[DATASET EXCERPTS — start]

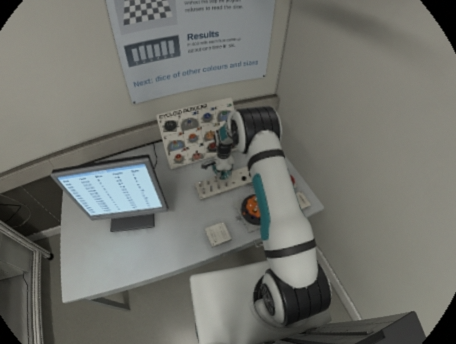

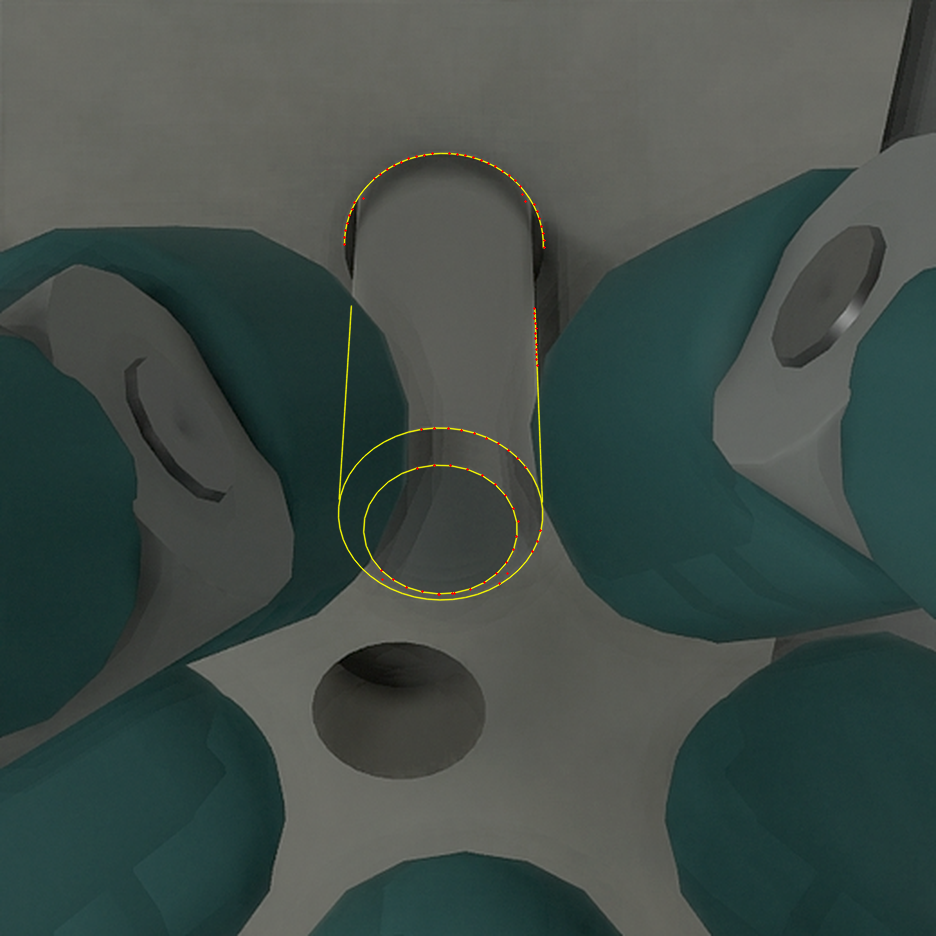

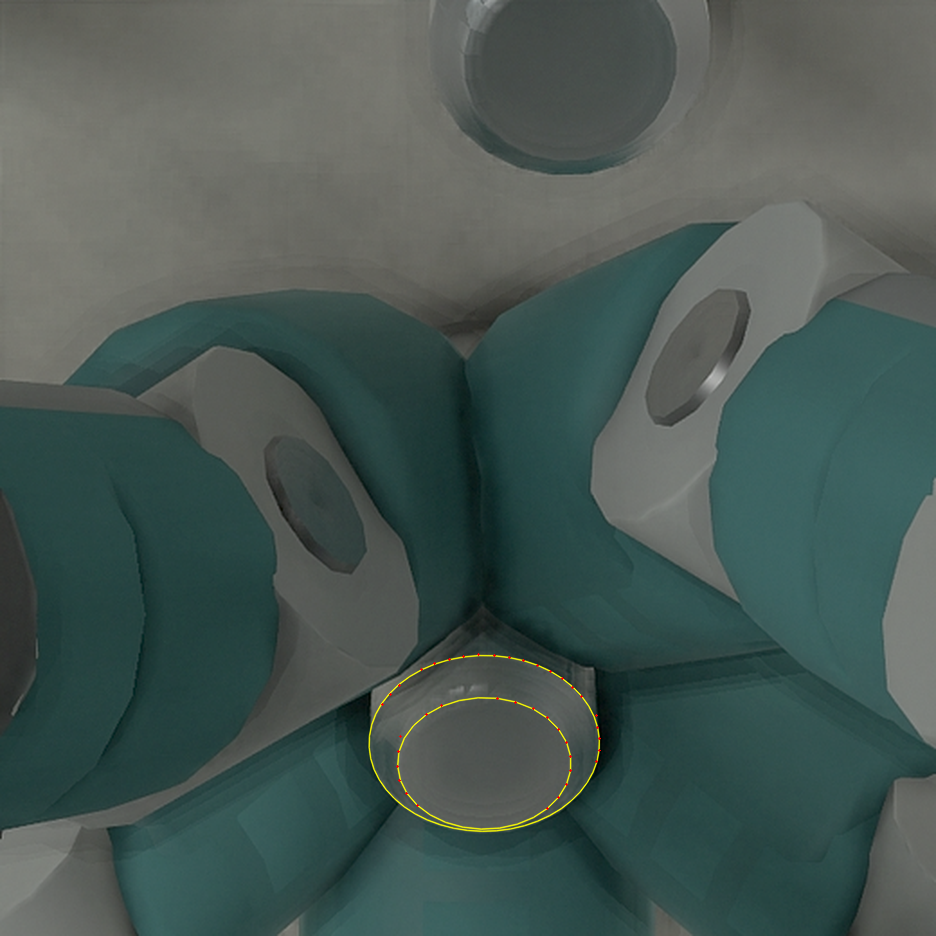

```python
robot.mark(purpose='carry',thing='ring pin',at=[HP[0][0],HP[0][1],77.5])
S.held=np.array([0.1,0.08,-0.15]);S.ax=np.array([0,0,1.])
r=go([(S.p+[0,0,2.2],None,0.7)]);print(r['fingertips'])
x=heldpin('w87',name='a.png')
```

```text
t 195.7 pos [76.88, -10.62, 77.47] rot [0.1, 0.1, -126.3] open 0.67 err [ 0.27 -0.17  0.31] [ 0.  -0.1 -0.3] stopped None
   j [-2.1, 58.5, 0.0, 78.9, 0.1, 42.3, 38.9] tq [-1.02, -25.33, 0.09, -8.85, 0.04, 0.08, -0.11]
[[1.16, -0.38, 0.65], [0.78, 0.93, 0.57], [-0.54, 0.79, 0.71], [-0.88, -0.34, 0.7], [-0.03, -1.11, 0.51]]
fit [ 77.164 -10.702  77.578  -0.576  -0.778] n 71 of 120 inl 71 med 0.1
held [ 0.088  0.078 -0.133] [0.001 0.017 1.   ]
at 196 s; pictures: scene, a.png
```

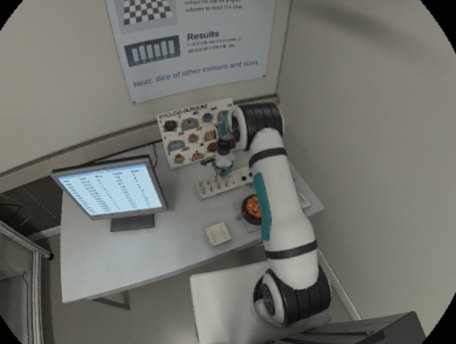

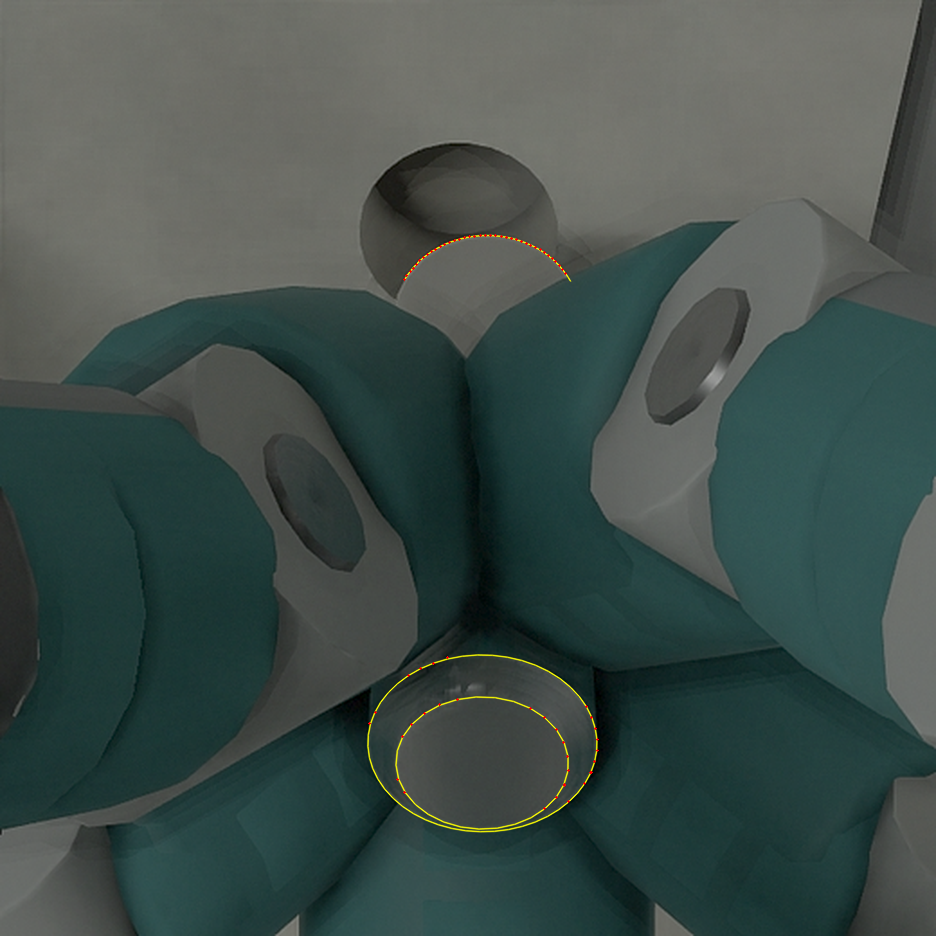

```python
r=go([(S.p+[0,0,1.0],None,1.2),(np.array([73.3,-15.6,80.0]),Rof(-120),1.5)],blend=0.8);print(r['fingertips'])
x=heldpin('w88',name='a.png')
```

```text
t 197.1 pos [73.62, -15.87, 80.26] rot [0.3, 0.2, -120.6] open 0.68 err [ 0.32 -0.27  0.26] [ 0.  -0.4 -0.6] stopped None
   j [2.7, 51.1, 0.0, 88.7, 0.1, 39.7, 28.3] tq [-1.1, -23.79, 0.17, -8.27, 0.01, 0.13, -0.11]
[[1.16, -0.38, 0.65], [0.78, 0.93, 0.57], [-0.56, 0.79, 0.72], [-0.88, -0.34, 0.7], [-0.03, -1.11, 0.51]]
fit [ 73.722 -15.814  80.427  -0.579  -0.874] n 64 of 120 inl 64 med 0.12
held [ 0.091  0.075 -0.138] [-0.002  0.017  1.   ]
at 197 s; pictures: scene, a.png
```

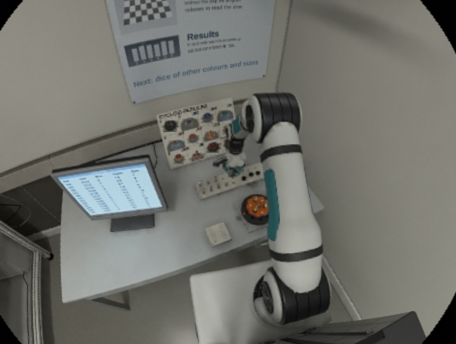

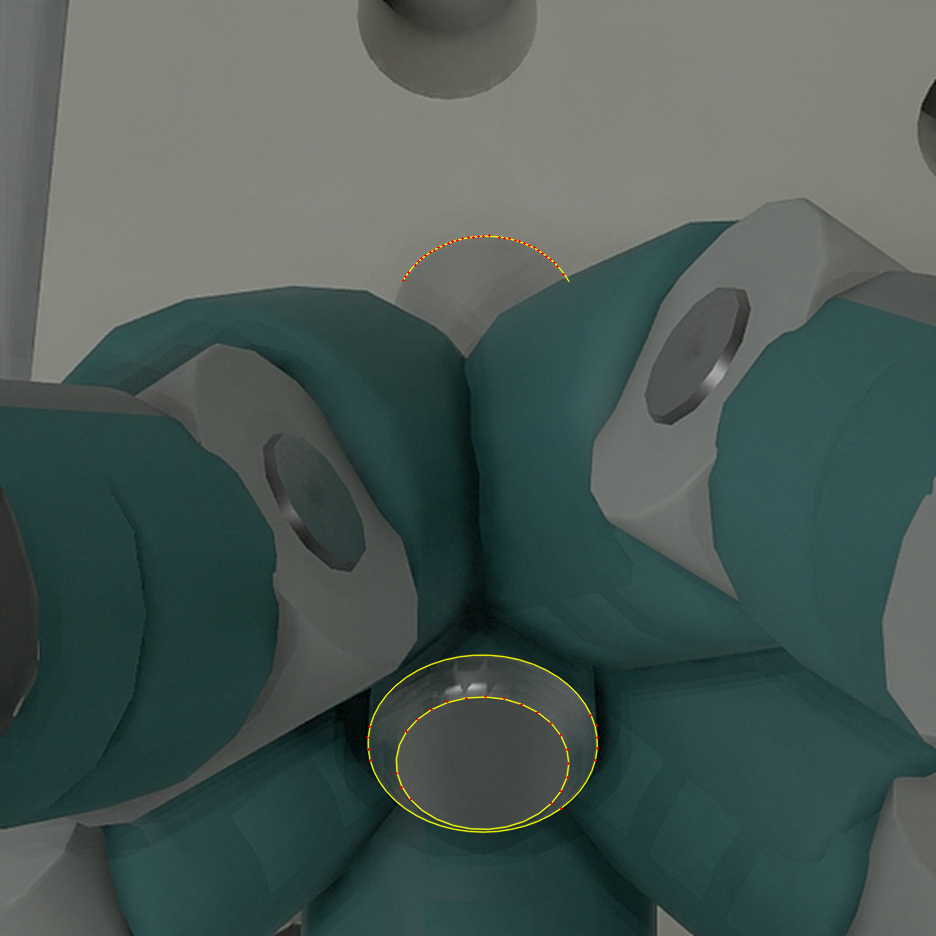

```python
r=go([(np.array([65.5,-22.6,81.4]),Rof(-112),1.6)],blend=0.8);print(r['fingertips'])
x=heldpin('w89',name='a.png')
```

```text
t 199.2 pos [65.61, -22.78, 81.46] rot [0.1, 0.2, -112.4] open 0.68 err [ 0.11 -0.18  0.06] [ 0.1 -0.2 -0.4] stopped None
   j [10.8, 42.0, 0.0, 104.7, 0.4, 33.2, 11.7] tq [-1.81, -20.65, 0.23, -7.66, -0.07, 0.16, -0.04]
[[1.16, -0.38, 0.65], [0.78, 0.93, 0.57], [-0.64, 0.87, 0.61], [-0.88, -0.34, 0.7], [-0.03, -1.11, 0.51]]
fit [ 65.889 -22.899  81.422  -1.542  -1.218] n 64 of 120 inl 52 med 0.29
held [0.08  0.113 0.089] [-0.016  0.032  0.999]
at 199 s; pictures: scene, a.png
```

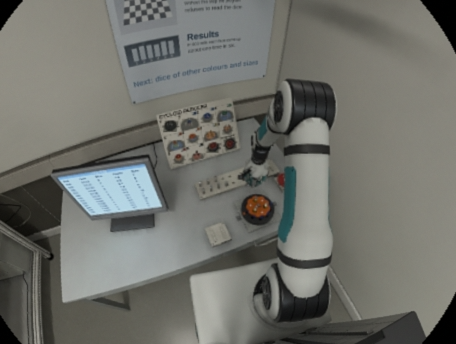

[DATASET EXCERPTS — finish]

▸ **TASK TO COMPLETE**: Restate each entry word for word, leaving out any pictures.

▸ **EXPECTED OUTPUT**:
```python
robot.mark(purpose='carry',thing='ring pin',at=[HP[0][0],HP[0][1],77.5])
S.held=np.array([0.1,0.08,-0.15]);S.ax=np.array([0,0,1.])
r=go([(S.p+[0,0,2.2],None,0.7)]);print(r['fingertips'])
x=heldpin('w87',name='a.png')
```

```text
t 195.7 pos [76.88, -10.62, 77.47] rot [0.1, 0.1, -126.3] open 0.67 err [ 0.27 -0.17  0.31] [ 0.  -0.1 -0.3] stopped None
   j [-2.1, 58.5, 0.0, 78.9, 0.1, 42.3, 38.9] tq [-1.02, -25.33, 0.09, -8.85, 0.04, 0.08, -0.11]
[[1.16, -0.38, 0.65], [0.78, 0.93, 0.57], [-0.54, 0.79, 0.71], [-0.88, -0.34, 0.7], [-0.03, -1.11, 0.51]]
fit [ 77.164 -10.702  77.578  -0.576  -0.778] n 71 of 120 inl 71 med 0.1
held [ 0.088  0.078 -0.133] [0.001 0.017 1.   ]
at 196 s; pictures: scene, a.png
```



```python
r=go([(S.p+[0,0,1.0],None,1.2),(np.array([73.3,-15.6,80.0]),Rof(-120),1.5)],blend=0.8);print(r['fingertips'])
x=heldpin('w88',name='a.png')
```

```text
t 197.1 pos [73.62, -15.87, 80.26] rot [0.3, 0.2, -120.6] open 0.68 err [ 0.32 -0.27  0.26] [ 0.  -0.4 -0.6] stopped None
   j [2.7, 51.1, 0.0, 88.7, 0.1, 39.7, 28.3] tq [-1.1, -23.79, 0.17, -8.27, 0.01, 0.13, -0.11]
[[1.16, -0.38, 0.65], [0.78, 0.93, 0.57], [-0.56, 0.79, 0.72], [-0.88, -0.34, 0.7], [-0.03, -1.11, 0.51]]
fit [ 73.722 -15.814  80.427  -0.579  -0.874] n 64 of 120 inl 64 med 0.12
held [ 0.091  0.075 -0.138] [-0.002  0.017  1.   ]
at 197 s; pictures: scene, a.png
```



```python
r=go([(np.array([65.5,-22.6,81.4]),Rof(-112),1.6)],blend=0.8);print(r['fingertips'])
x=heldpin('w89',name='a.png')
```

```text
t 199.2 pos [65.61, -22.78, 81.46] rot [0.1, 0.2, -112.4] open 0.68 err [ 0.11 -0.18  0.06] [ 0.1 -0.2 -0.4] stopped None
   j [10.8, 42.0, 0.0, 104.7, 0.4, 33.2, 11.7] tq [-1.81, -20.65, 0.23, -7.66, -0.07, 0.16, -0.04]
[[1.16, -0.38, 0.65], [0.78, 0.93, 0.57], [-0.64, 0.87, 0.61], [-0.88, -0.34, 0.7], [-0.03, -1.11, 0.51]]
fit [ 65.889 -22.899  81.422  -1.542  -1.218] n 64 of 120 inl 52 med 0.29
held [0.08  0.113 0.089] [-0.016  0.032  0.999]
at 199 s; pictures: scene, a.png
```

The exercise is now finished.